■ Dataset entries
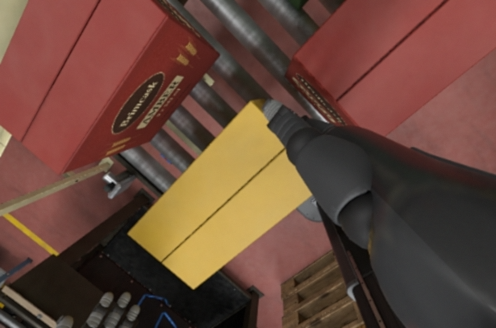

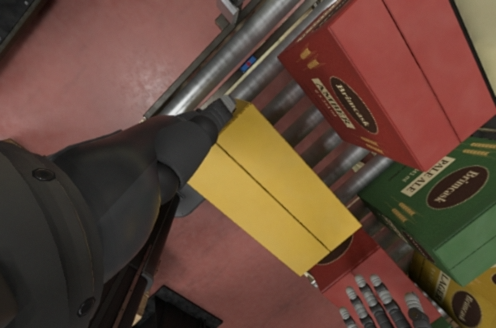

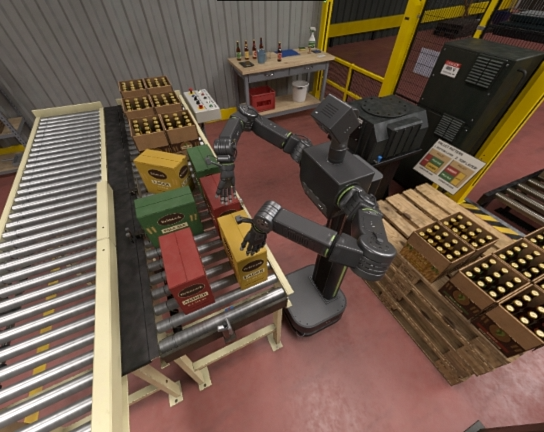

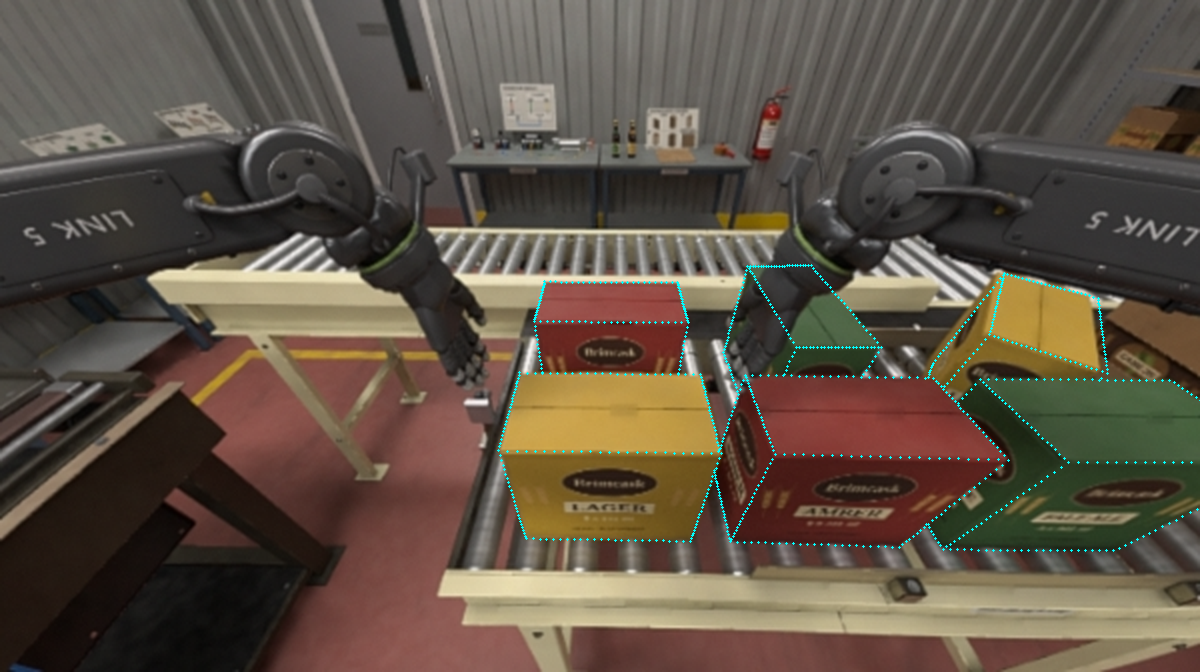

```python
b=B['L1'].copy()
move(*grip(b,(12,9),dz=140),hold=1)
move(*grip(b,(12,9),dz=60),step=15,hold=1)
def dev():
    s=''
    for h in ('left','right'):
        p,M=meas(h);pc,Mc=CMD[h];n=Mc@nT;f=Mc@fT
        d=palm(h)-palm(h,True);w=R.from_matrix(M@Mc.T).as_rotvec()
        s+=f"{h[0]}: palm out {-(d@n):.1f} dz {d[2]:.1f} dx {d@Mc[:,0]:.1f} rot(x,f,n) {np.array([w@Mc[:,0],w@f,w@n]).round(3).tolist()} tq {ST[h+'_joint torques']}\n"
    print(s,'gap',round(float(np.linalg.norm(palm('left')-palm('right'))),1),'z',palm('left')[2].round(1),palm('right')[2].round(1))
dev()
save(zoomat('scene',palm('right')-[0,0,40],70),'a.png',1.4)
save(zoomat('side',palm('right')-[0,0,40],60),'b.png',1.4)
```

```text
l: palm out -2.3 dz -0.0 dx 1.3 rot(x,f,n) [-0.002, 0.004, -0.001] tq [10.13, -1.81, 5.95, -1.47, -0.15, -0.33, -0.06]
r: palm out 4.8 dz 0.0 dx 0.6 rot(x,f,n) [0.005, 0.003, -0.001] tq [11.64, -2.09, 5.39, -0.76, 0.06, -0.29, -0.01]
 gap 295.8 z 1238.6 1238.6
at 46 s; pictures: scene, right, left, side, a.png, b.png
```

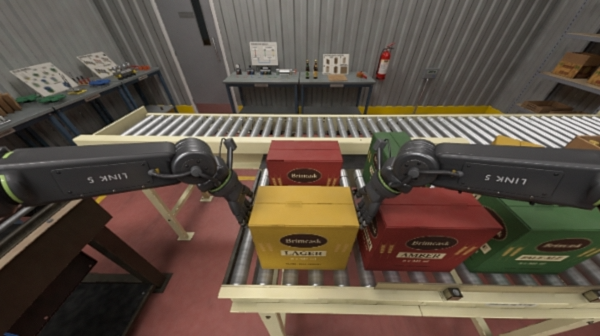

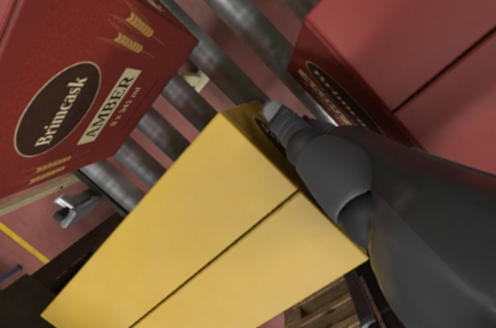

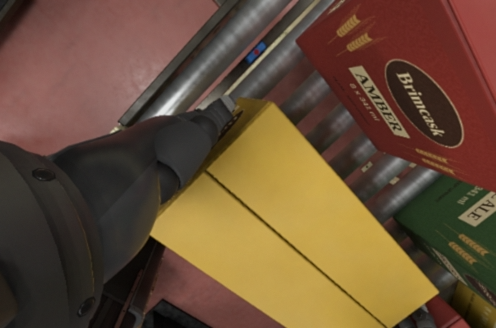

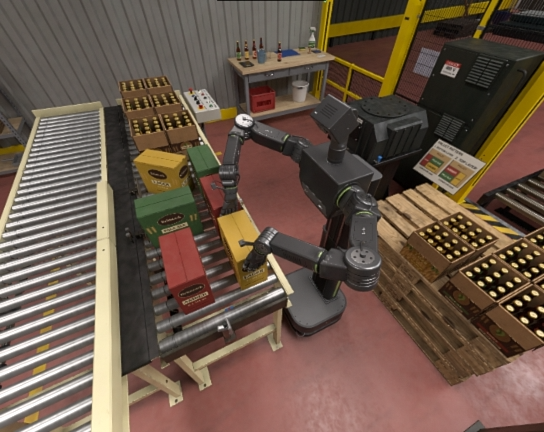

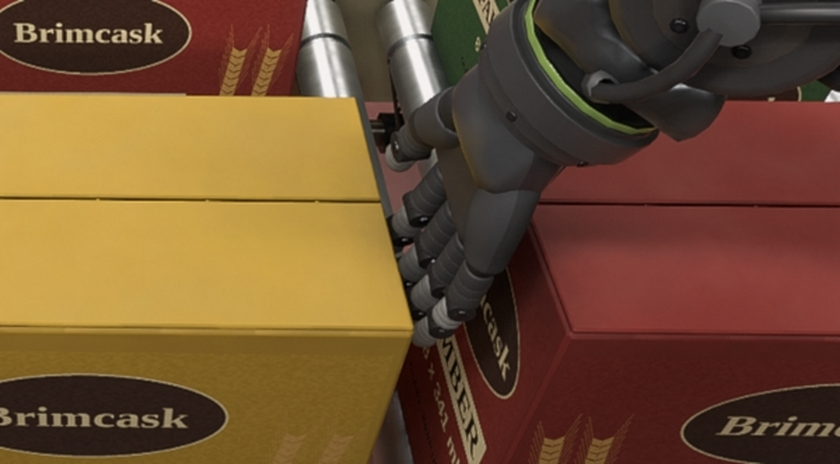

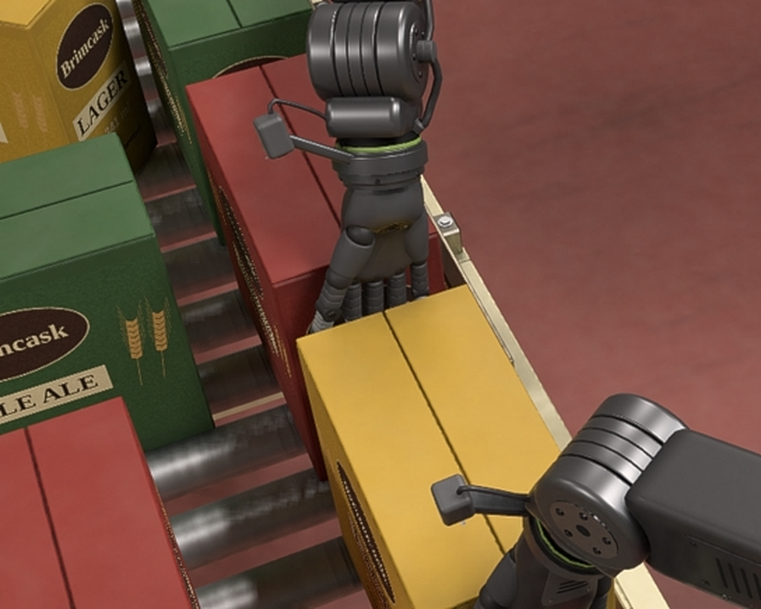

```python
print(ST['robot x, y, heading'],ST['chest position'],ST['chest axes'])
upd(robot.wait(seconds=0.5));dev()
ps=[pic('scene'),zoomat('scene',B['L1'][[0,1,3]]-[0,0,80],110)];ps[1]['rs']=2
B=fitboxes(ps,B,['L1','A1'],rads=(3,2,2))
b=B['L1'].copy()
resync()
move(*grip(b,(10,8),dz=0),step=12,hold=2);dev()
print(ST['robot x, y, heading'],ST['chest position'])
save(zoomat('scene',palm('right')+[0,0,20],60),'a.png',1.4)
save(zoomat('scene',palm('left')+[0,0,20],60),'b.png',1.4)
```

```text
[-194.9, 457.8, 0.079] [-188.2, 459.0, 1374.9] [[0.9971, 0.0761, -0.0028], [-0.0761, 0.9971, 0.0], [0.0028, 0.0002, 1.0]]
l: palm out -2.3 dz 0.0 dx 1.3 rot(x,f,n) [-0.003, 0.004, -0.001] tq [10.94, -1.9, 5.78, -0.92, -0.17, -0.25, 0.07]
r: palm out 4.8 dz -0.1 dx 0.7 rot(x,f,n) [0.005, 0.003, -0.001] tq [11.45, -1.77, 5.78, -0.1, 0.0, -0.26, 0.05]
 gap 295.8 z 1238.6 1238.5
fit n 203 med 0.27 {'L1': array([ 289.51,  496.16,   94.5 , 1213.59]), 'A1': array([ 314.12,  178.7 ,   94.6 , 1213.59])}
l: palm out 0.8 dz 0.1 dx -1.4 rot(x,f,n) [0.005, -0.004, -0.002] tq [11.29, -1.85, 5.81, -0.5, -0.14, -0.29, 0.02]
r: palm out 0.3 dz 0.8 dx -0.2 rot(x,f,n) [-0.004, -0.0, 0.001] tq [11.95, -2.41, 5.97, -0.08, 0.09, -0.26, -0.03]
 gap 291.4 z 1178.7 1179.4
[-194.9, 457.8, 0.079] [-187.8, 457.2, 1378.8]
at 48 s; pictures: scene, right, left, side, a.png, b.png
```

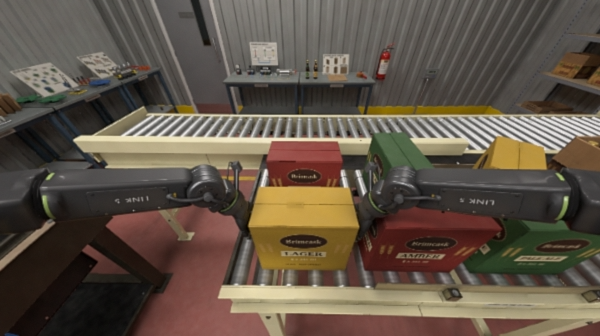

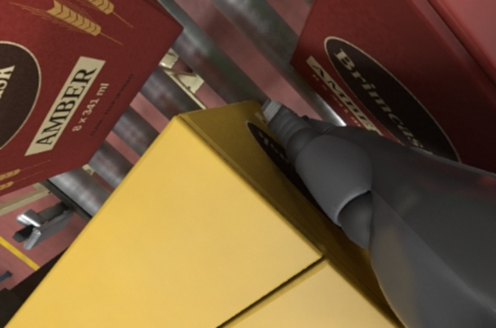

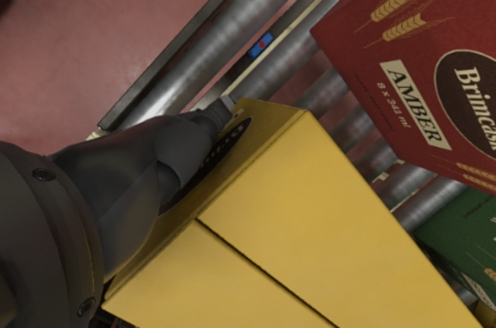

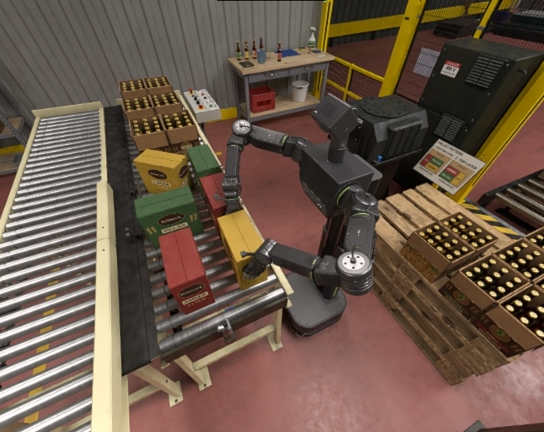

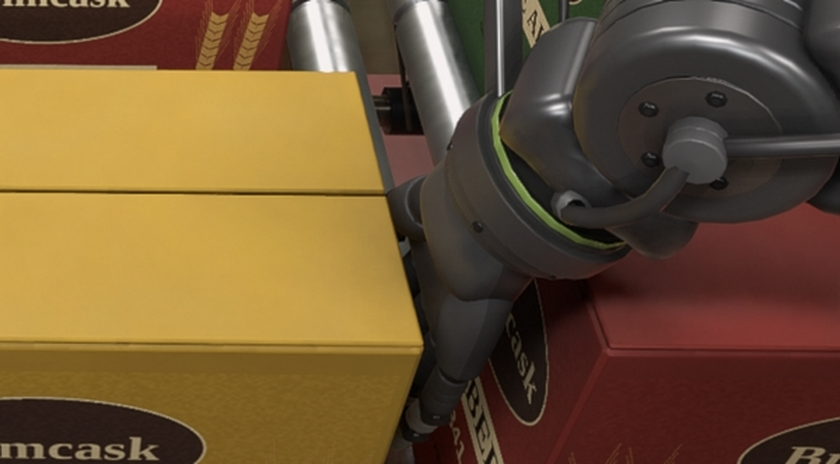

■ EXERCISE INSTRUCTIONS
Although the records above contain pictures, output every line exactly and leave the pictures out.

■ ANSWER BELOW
```python
b=B['L1'].copy()
move(*grip(b,(12,9),dz=140),hold=1)
move(*grip(b,(12,9),dz=60),step=15,hold=1)
def dev():
    s=''
    for h in ('left','right'):
        p,M=meas(h);pc,Mc=CMD[h];n=Mc@nT;f=Mc@fT
        d=palm(h)-palm(h,True);w=R.from_matrix(M@Mc.T).as_rotvec()
        s+=f"{h[0]}: palm out {-(d@n):.1f} dz {d[2]:.1f} dx {d@Mc[:,0]:.1f} rot(x,f,n) {np.array([w@Mc[:,0],w@f,w@n]).round(3).tolist()} tq {ST[h+'_joint torques']}\n"
    print(s,'gap',round(float(np.linalg.norm(palm('left')-palm('right'))),1),'z',palm('left')[2].round(1),palm('right')[2].round(1))
dev()
save(zoomat('scene',palm('right')-[0,0,40],70),'a.png',1.4)
save(zoomat('side',palm('right')-[0,0,40],60),'b.png',1.4)
```

```text
l: palm out -2.3 dz -0.0 dx 1.3 rot(x,f,n) [-0.002, 0.004, -0.001] tq [10.13, -1.81, 5.95, -1.47, -0.15, -0.33, -0.06]
r: palm out 4.8 dz 0.0 dx 0.6 rot(x,f,n) [0.005, 0.003, -0.001] tq [11.64, -2.09, 5.39, -0.76, 0.06, -0.29, -0.01]
 gap 295.8 z 1238.6 1238.6
at 46 s; pictures: scene, right, left, side, a.png, b.png
```







```python
print(ST['robot x, y, heading'],ST['chest position'],ST['chest axes'])
upd(robot.wait(seconds=0.5));dev()
ps=[pic('scene'),zoomat('scene',B['L1'][[0,1,3]]-[0,0,80],110)];ps[1]['rs']=2
B=fitboxes(ps,B,['L1','A1'],rads=(3,2,2))
b=B['L1'].copy()
resync()
move(*grip(b,(10,8),dz=0),step=12,hold=2);dev()
print(ST['robot x, y, heading'],ST['chest position'])
save(zoomat('scene',palm('right')+[0,0,20],60),'a.png',1.4)
save(zoomat('scene',palm('left')+[0,0,20],60),'b.png',1.4)
```

```text
[-194.9, 457.8, 0.079] [-188.2, 459.0, 1374.9] [[0.9971, 0.0761, -0.0028], [-0.0761, 0.9971, 0.0], [0.0028, 0.0002, 1.0]]
l: palm out -2.3 dz 0.0 dx 1.3 rot(x,f,n) [-0.003, 0.004, -0.001] tq [10.94, -1.9, 5.78, -0.92, -0.17, -0.25, 0.07]
r: palm out 4.8 dz -0.1 dx 0.7 rot(x,f,n) [0.005, 0.003, -0.001] tq [11.45, -1.77, 5.78, -0.1, 0.0, -0.26, 0.05]
 gap 295.8 z 1238.6 1238.5
fit n 203 med 0.27 {'L1': array([ 289.51,  496.16,   94.5 , 1213.59]), 'A1': array([ 314.12,  178.7 ,   94.6 , 1213.59])}
l: palm out 0.8 dz 0.1 dx -1.4 rot(x,f,n) [0.005, -0.004, -0.002] tq [11.29, -1.85, 5.81, -0.5, -0.14, -0.29, 0.02]
r: palm out 0.3 dz 0.8 dx -0.2 rot(x,f,n) [-0.004, -0.0, 0.001] tq [11.95, -2.41, 5.97, -0.08, 0.09, -0.26, -0.03]
 gap 291.4 z 1178.7 1179.4
[-194.9, 457.8, 0.079] [-187.8, 457.2, 1378.8]
at 48 s; pictures: scene, right, left, side, a.png, b.png
```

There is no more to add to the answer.